Convivimos con actitudes fascistas casi sin darnos cuenta de ello porque las ideas intransigentes forman parte de las sociedades del espectáculo que habitamos. Aguirre , la candidata más casposa del PP, reparte estopa barata contra los inmigrantes y los pobres y, por supuesto, aquí no pasa nada. Ella sigue siendo un modelo icónico para muchas […]
Convivimos con actitudes fascistas casi sin darnos cuenta de ello porque las ideas intransigentes forman parte de las sociedades del espectáculo que habitamos.
Aguirre , la candidata más casposa del PP, reparte estopa barata contra los inmigrantes y los pobres y, por supuesto, aquí no pasa nada.

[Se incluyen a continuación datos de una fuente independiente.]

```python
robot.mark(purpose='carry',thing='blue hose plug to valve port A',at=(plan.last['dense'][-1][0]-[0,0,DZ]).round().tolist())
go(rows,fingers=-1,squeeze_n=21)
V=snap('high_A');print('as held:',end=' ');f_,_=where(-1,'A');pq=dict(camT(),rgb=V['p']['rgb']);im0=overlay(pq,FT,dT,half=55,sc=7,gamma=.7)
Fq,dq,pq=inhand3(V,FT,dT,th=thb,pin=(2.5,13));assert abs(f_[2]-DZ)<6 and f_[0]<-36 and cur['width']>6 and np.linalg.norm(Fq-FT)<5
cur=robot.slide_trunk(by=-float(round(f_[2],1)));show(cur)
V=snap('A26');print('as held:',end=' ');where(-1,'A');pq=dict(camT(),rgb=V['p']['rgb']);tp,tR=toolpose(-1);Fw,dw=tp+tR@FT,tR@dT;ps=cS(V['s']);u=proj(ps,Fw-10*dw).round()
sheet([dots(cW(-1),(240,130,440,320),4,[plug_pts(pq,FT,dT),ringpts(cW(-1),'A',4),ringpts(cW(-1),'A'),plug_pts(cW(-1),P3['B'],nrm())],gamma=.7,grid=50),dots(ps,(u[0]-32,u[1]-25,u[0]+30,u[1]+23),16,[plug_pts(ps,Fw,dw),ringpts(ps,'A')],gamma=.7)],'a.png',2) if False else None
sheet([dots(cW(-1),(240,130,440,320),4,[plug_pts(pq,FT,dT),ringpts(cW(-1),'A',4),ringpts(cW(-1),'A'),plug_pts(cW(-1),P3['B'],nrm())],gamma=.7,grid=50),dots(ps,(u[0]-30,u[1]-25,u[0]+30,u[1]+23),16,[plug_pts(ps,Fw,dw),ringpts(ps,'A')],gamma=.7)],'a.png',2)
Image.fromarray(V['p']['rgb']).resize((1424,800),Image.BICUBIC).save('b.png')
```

Ella sigue siendo un modelo icónico para muchas gentes desorientadas de la clase trabajadora.
Los otros, la diferencia accidental y el matiz distintivo continúan causando temores atávicos a las poblaciones autóctonas que conforman la normalidad patria, étnica o social de un país cualquiera, España, sin ir más lejos.
En épocas de crisis, lógicamente, ese nerviosismo dormido en las entrañas telúricas de la mente, tiende a salir a flote de manera sorda o a través de sufragios secretos que viajan a posturas políticas que hacen del nacionalismo y lo propio sus banderas de enganche ideológicas.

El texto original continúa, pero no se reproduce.